As they rode back to the apartment in the backseat of Gary’s four-door pickup truck—Quinn sitting on some old newspapers Gary had lying on the floor—he was still feeling dazed and amazed.

Here was Shelby Taite, heiress, with a pedigree that probably stretched back to the
Mayflower,
and beyond. Here she was sitting in the backseat of a pickup truck, still giggling like a child who’d just seen her first circus, and not giving a single thought to her family name, her station in life. Her—as she allowed Quinn to take her hand in his, squeeze it in the dark—fiance.

She was having herself a fling. An adventure. He had to remember that. He had to remember that he was only here, only handy, and that he’d promised her family he wouldn’t allow her to be hurt.

But he hadn’t thought about himself, about the fact that he might be more attracted than interested, more serious than serviceable. That he might end up hurt, especially if Shelby really did see him as a part of her great adventure, the one she would have before returning to her family, to that stick of a fiance.

He squeezed her fingers again, then let go and held out his arm in silence, hoping she’d understand and lean against his shoulder.

She did. She moved across the seat, curled up against him, and rested her hand on his chest. They didn’t say a word, didn’t look at each other. They just sat there together in the dark, listening to Brandy and Gary singing along with the country tunes on the radio.

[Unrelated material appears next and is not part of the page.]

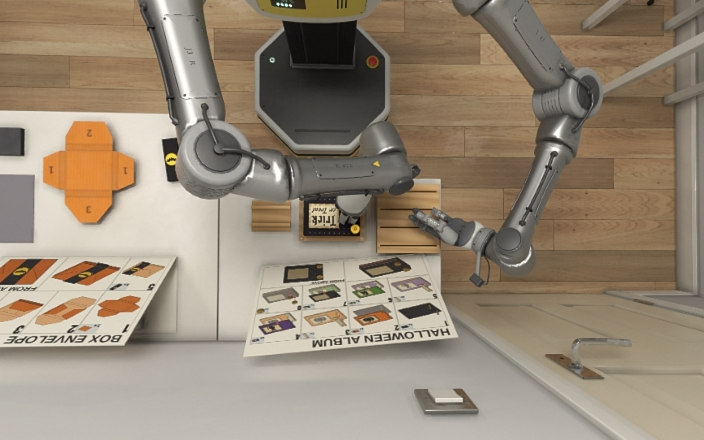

Gary had a really good voice. Brandy didn’t. But the songs were upbeat and the rhythms infectious, so Shelby soon began patting her hand against Quinn’s chest in tune with the music. In tune with his rapidly beating heart. In tune with all the questions that knocked on his brain.

As the truck pulled into the parking lot behind the apartments, he asked one of them. “If you’ll come with me while I get into some dry clothes, we can take a walk?” Then, since this sounded pretty lame, even to his own ears, he added, “I think Gary and Brandy might want to be alone.”